Por : Jorge A. Garrido


   Parece un título algo extraño, ¿verdad? A mí me lo parece, pero es una realidad, una muy triste realidad. Tampoco es que lo haya sufrido personalmente, pero me muevo en el sector literario, a nivel tanto de lectores como de escritores, y no soy ajeno a este fenómeno.

   ¿Exagero? En absoluto. Si uno es observador, leyendo los comentarios de las reseñas publicadas en estos blogs literarios ya va identificando piques y roces entre ellos. Algunos hasta se integran en grupos que no se lo piensan dos veces a la hora de despotricar sobre aquellos que pertenecen "al bando enemigo", y aquí viene lo de mafia.

   La verdad, siempre he pensado que la competencia es buena para el usuario, pero en otros sectores, no en el literario, y es que aquí no solo el lector puede salir perjudicado, sino también, y en mayor medida, el escritor. Me explico:

   El autor es una persona y, como tal, puede hacer amistad con un bloguero que reseñara su libro y quedara encantado con el mismo. ¿Os podéis creer que uno de sus enemigos pueda cargar negativamente contra el trabajo del escritor tan solo por el hecho de mantener una buena relación con el primero que mencionamos? Pues ocurre.
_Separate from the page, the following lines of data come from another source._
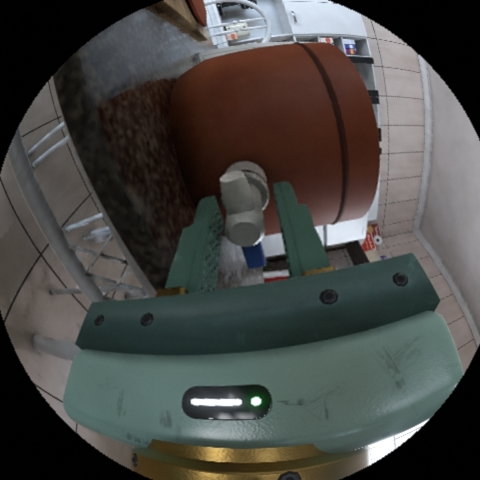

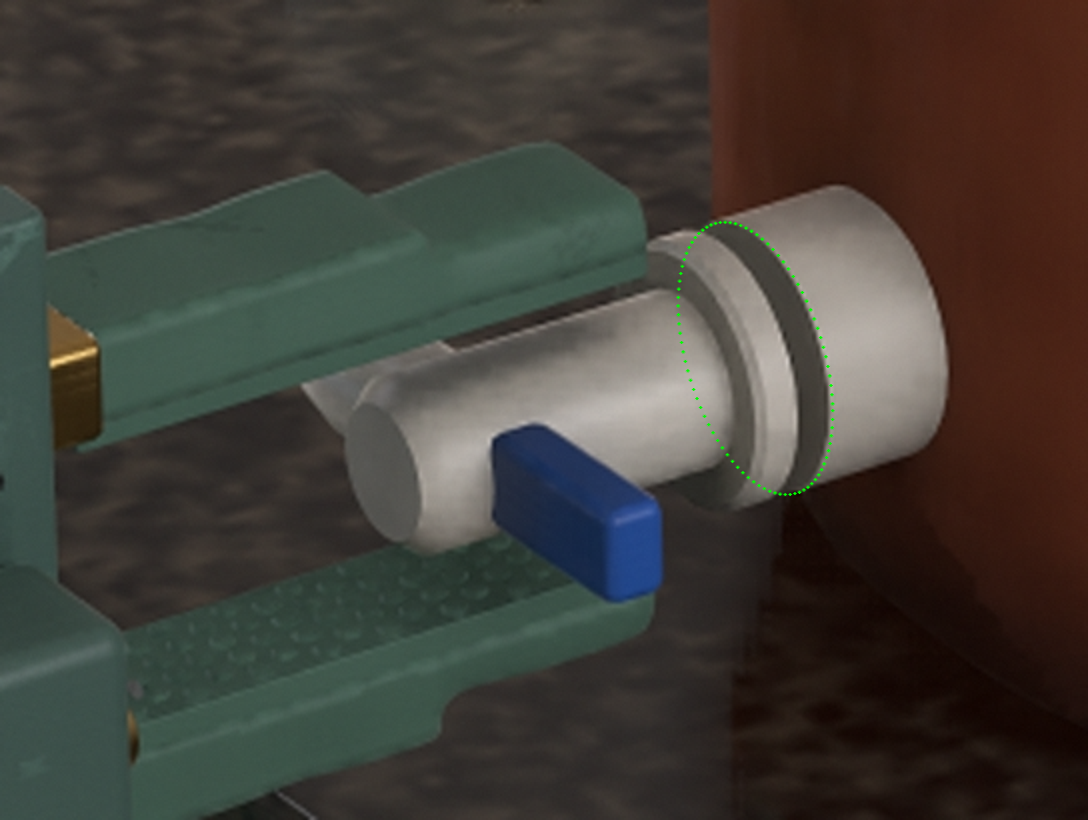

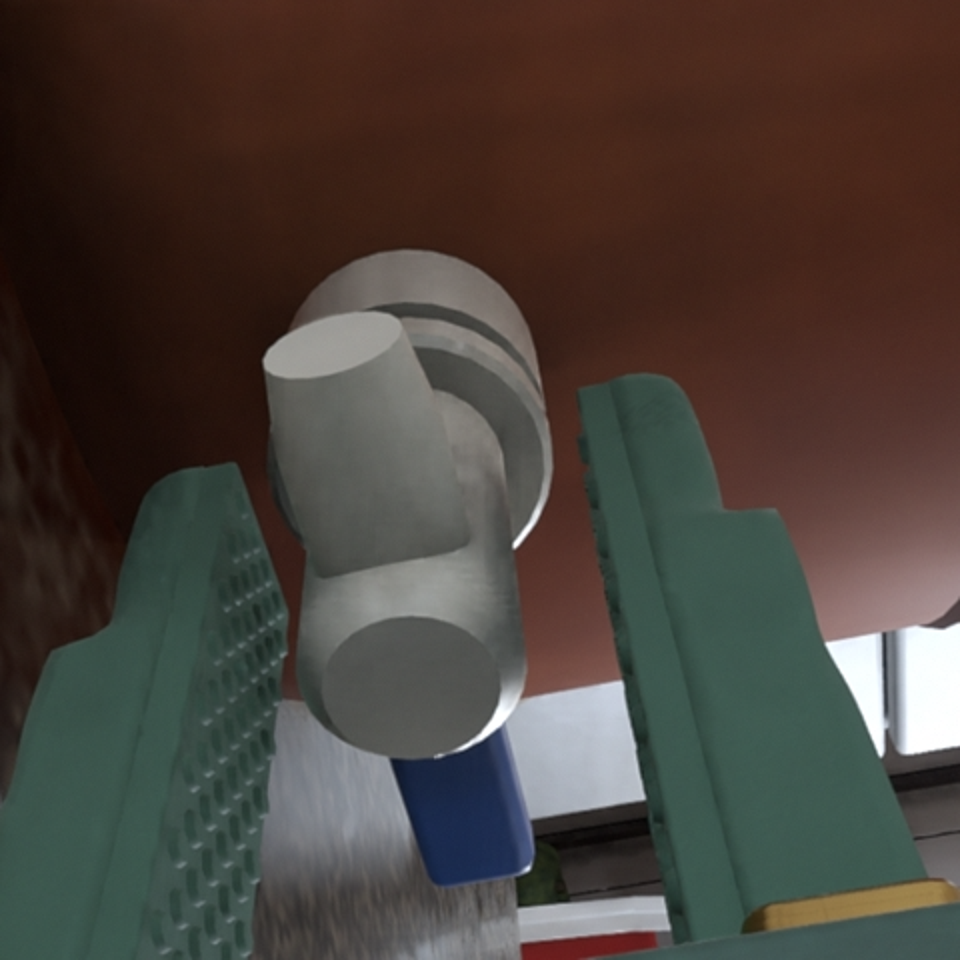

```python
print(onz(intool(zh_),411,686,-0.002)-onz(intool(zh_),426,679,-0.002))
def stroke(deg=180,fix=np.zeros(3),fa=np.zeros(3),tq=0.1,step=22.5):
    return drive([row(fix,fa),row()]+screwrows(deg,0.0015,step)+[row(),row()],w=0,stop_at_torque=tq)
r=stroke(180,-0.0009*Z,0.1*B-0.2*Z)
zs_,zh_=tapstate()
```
   Pero aún hay más. ¿Qué pasa si entre autor y bloguero existen diferencias que les lleven a una discusión? Aquí viene otra de las grandes: que el bloguero puede hablar con otros tantos amigos suyos para tirar por tierra el trabajo del escritor, creando reseñas muy negativas (que incluso remarquen aspectos contrarios a los que en realidad se ven en el libro) e inundando dichas páginas con comentarios que hablen muy mal de él.

   ¿Y todo se queda ahí? Para nada, pues aprovechan las herramientas de difusión de las distintas redes sociales para desprestigiar al autor y motivar a sus propios lectores para que eviten su compra y lectura.

   Como os decía, una auténtica mafia encubierta que desde los niveles más bajos puede obstaculizar con dureza el buen camino que estuviera siguiendo una obra. La pregunta es: ¿por qué lo hacen? A saber... entre escritores frustrados, otros tantos envidiosos e incluso los que, de pronto, se ven "con poder" para movilizar a otros que les sigan, cuando es muy posible que hasta hace muy poco se mantuvieran recluidos en su cueva, autolamentándose de su peuril existencia. Ahora, no obstante, se creen importantes, cuando no hacen sino dejarse en evidencia, ya que cada vez es más fácil identificarlos.

   En serio, una auténtica lástima que ocurran estas cosas, con lo difícil que ya de por sí lo tiene el autor para llegar a nuevos lectores.

   *PD: Que nadie me malinterprete; no pienso que todos los reseñadores entren en el saco de los mafiosos. Unicamente expongo un fenómeno que existe y del cual me quejo a pleno pulmón, pues no hay derecho a esto, pero, repito, en absoluto creo que sean todos los blogueros reseñadores (ya decía al comienzo que estoy viéndolo por la red, cada vez de forma más aparente, aunque no lo he sufrido en persona).